Maryan, Dog on Red Background, 1967. Venus Over Manhattan, New York. 

A $66,000 Pair of Scissors (That Don't Work) + 9 Other Unexpected Treasures at Art Basel Miami Beach 2018

by Andrew Goldstein

 

From Rothkos to Rauschenbergs, Koonses to KAWSes, Art Basel Miami Beach always offers a plethora of billionaire-priced fare from the top of the art market. This year is no exception, with masterpieces hanging alongside pieces by today’s much-hyped brand names.

Alongside these riches, there is also, as usual, a wealth of artworks that make you stop, scratch your head, lean closer, and maybe even reflect—if you’re willing to pause your headlong rush to the mega-galleries, that is. Here are a few standouts that merit a second, or even third, look.

 

Maryan
Dog on Red Background, 1967
Venus Over Manhattan – New York
Price: in the range of $50,000-$70,000

Born in Nowy-Sącz, Poland, Pinchas Burstein was 12 years old when he was sent to Auschwitz. In the final days of the war he was lined up to be shot—but, thanks to the habitual drunkenness of the firing squad, he was left for dead with a neck wound, and was rescued when the Russians liberated the camp. After six years of living in displaced-persons camps, he went to Jerusalem, where he studied art and won a grant to go to the École des Beaux-Arts in Paris, where Léger became his teacher. Upon graduation, he was swiftly picked up by André Emmerich’s white-hot gallery, but, realizing he would never get citizenship, he moved to New York, living and working in the Chelsea Hotel until his death in 1977, going by the name Maryan S. Maryan.

Estate sales of 20th-century art dealers are a great place to hunt for overlooked artists, and the collector and financier Adam Lindemann’s gallery Venus Over Manhattan discovered Maryan when looking through the holdings of the late New York gallerist Allan Frumkin—learning that much of his inventory remained in storage. The artist’s paintings are moody and suggestively violent (Philip Guston was a fan).
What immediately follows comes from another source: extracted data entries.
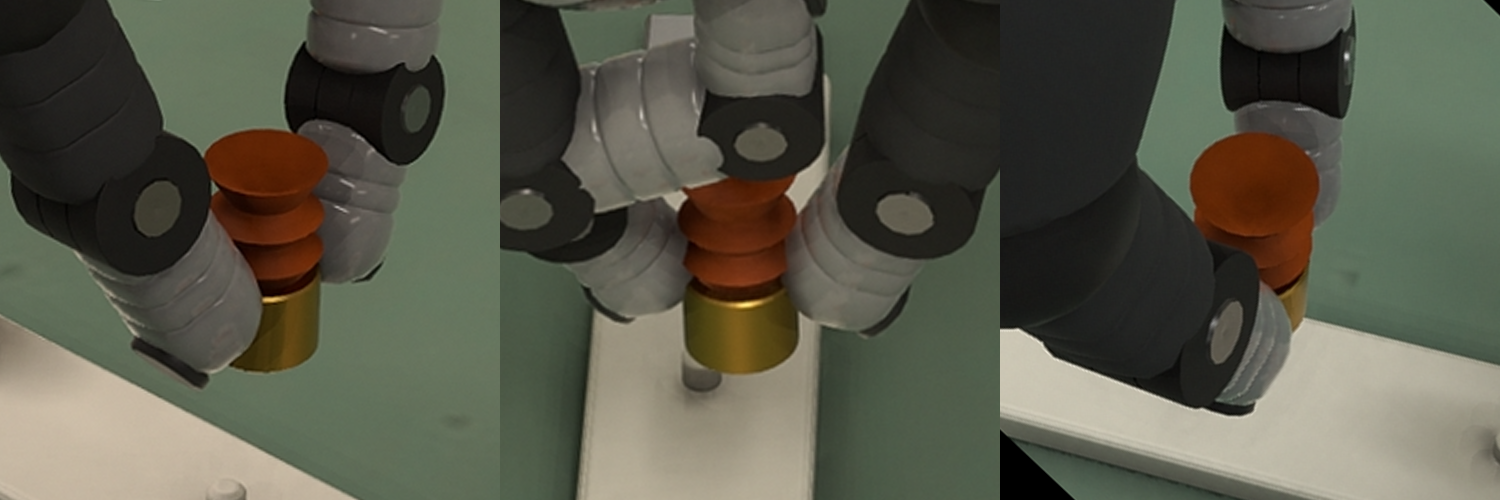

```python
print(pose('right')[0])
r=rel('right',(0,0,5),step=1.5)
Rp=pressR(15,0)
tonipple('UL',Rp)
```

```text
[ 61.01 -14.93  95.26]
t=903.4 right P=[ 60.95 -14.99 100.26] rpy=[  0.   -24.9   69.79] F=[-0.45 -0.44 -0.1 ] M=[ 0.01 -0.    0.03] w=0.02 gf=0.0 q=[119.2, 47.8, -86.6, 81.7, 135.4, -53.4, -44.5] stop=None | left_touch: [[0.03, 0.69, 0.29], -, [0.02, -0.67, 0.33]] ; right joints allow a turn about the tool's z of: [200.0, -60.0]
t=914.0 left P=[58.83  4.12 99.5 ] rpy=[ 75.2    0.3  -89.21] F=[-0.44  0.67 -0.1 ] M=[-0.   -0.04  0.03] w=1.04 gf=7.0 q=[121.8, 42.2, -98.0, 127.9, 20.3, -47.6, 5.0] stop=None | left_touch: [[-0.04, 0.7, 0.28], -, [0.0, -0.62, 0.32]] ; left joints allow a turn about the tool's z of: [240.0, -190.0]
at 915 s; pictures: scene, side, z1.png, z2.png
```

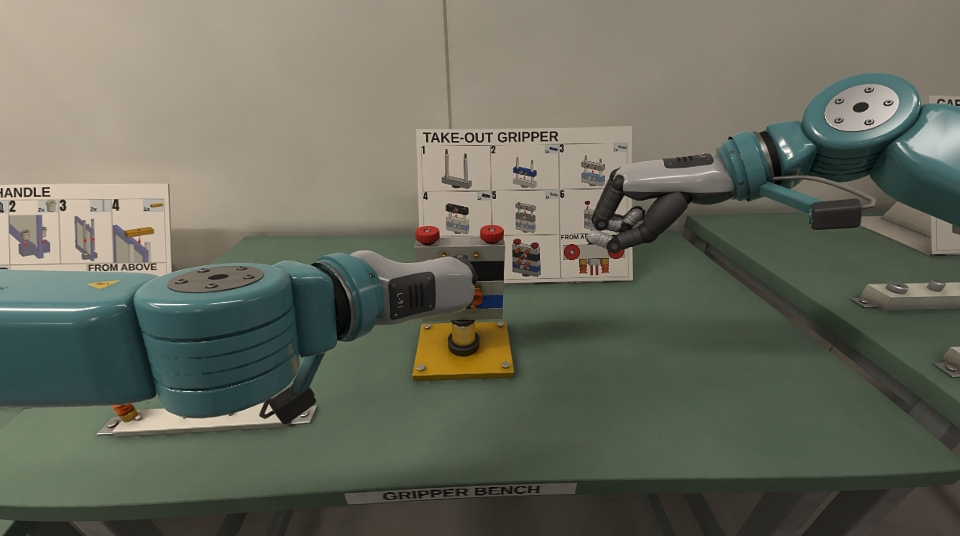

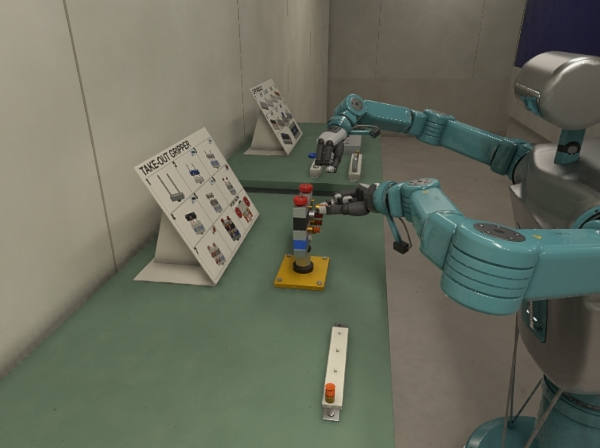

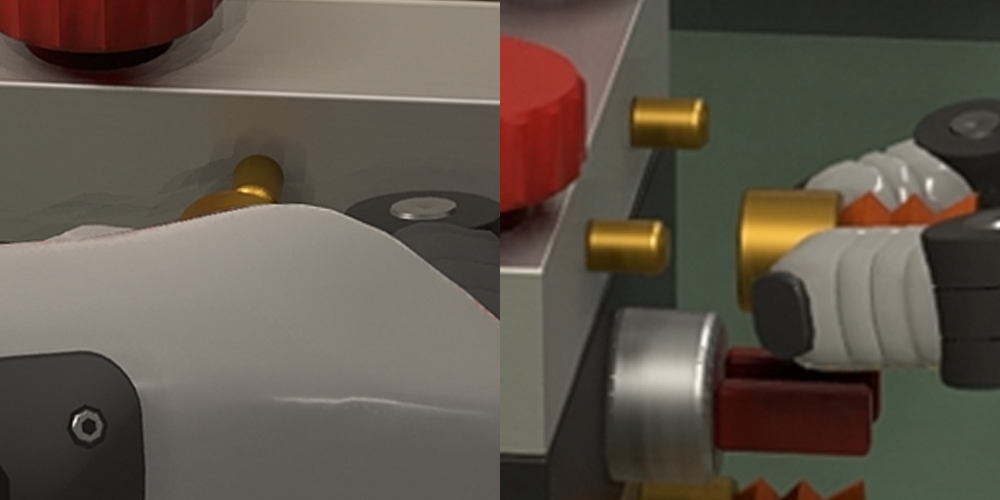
The dogs Maryan encountered in the death camps are a recurring motif, with everything rendered in a frenzied whirl that recalls a mix of Art Brut and Chaim Soutine.

Thanks to a gallery’s enterprising market approach, Maryan—who has a growing collector base in Israel and Paris, and has been shown at MoMA and the Guggenheim—suddenly may see his stature in art history rise.